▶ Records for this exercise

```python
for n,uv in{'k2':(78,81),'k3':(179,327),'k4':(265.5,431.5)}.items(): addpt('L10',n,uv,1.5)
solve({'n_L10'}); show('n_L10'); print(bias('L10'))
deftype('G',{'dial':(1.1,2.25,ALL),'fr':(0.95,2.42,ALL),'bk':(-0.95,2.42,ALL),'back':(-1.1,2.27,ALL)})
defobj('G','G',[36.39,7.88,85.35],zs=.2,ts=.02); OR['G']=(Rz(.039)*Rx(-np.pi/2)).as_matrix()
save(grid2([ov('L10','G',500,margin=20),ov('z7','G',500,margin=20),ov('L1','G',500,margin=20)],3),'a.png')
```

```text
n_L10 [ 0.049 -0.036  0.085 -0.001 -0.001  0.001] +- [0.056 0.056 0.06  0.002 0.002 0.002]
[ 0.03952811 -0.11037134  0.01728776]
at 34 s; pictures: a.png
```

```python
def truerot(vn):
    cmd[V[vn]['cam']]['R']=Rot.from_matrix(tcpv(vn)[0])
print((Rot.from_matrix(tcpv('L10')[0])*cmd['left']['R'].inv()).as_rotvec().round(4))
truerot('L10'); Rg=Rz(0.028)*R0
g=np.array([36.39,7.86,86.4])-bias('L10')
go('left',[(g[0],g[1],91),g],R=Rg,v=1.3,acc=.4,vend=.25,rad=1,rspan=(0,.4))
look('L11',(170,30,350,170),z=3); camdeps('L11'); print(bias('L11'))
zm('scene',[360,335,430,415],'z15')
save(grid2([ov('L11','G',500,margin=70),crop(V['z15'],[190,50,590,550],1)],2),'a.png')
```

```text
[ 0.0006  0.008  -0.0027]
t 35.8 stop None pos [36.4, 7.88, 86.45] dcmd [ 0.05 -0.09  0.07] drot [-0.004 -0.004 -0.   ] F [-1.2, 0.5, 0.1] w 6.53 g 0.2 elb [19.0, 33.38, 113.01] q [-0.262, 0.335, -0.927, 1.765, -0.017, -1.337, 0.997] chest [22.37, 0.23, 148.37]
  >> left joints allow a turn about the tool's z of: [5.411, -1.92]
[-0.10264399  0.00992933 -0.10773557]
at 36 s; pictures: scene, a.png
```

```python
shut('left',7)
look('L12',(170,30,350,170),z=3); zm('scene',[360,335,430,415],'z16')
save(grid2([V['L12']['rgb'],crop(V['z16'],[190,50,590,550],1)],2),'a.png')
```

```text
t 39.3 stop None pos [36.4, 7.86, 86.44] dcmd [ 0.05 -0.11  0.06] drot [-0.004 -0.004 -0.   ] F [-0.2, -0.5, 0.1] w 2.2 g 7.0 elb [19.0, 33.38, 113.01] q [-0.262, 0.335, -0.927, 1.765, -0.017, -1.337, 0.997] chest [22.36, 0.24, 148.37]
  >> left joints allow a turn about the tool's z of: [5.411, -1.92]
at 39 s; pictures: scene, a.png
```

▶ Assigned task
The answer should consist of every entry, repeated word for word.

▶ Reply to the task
```python
for n,uv in{'k2':(78,81),'k3':(179,327),'k4':(265.5,431.5)}.items(): addpt('L10',n,uv,1.5)
solve({'n_L10'}); show('n_L10'); print(bias('L10'))
deftype('G',{'dial':(1.1,2.25,ALL),'fr':(0.95,2.42,ALL),'bk':(-0.95,2.42,ALL),'back':(-1.1,2.27,ALL)})
defobj('G','G',[36.39,7.88,85.35],zs=.2,ts=.02); OR['G']=(Rz(.039)*Rx(-np.pi/2)).as_matrix()
save(grid2([ov('L10','G',500,margin=20),ov('z7','G',500,margin=20),ov('L1','G',500,margin=20)],3),'a.png')
```

```text
n_L10 [ 0.049 -0.036  0.085 -0.001 -0.001  0.001] +- [0.056 0.056 0.06  0.002 0.002 0.002]
[ 0.03952811 -0.11037134  0.01728776]
at 34 s; pictures: a.png
```

```python
def truerot(vn):
    cmd[V[vn]['cam']]['R']=Rot.from_matrix(tcpv(vn)[0])
print((Rot.from_matrix(tcpv('L10')[0])*cmd['left']['R'].inv()).as_rotvec().round(4))
truerot('L10'); Rg=Rz(0.028)*R0
g=np.array([36.39,7.86,86.4])-bias('L10')
go('left',[(g[0],g[1],91),g],R=Rg,v=1.3,acc=.4,vend=.25,rad=1,rspan=(0,.4))
look('L11',(170,30,350,170),z=3); camdeps('L11'); print(bias('L11'))
zm('scene',[360,335,430,415],'z15')
save(grid2([ov('L11','G',500,margin=70),crop(V['z15'],[190,50,590,550],1)],2),'a.png')
```

```text
[ 0.0006  0.008  -0.0027]
t 35.8 stop None pos [36.4, 7.88, 86.45] dcmd [ 0.05 -0.09  0.07] drot [-0.004 -0.004 -0.   ] F [-1.2, 0.5, 0.1] w 6.53 g 0.2 elb [19.0, 33.38, 113.01] q [-0.262, 0.335, -0.927, 1.765, -0.017, -1.337, 0.997] chest [22.37, 0.23, 148.37]
  >> left joints allow a turn about the tool's z of: [5.411, -1.92]
[-0.10264399  0.00992933 -0.10773557]
at 36 s; pictures: scene, a.png
```

```python
shut('left',7)
look('L12',(170,30,350,170),z=3); zm('scene',[360,335,430,415],'z16')
save(grid2([V['L12']['rgb'],crop(V['z16'],[190,50,590,550],1)],2),'a.png')
```

```text
t 39.3 stop None pos [36.4, 7.86, 86.44] dcmd [ 0.05 -0.11  0.06] drot [-0.004 -0.004 -0.   ] F [-0.2, -0.5, 0.1] w 2.2 g 7.0 elb [19.0, 33.38, 113.01] q [-0.262, 0.335, -0.927, 1.765, -0.017, -1.337, 0.997] chest [22.36, 0.24, 148.37]
  >> left joints allow a turn about the tool's z of: [5.411, -1.92]
at 39 s; pictures: scene, a.png
```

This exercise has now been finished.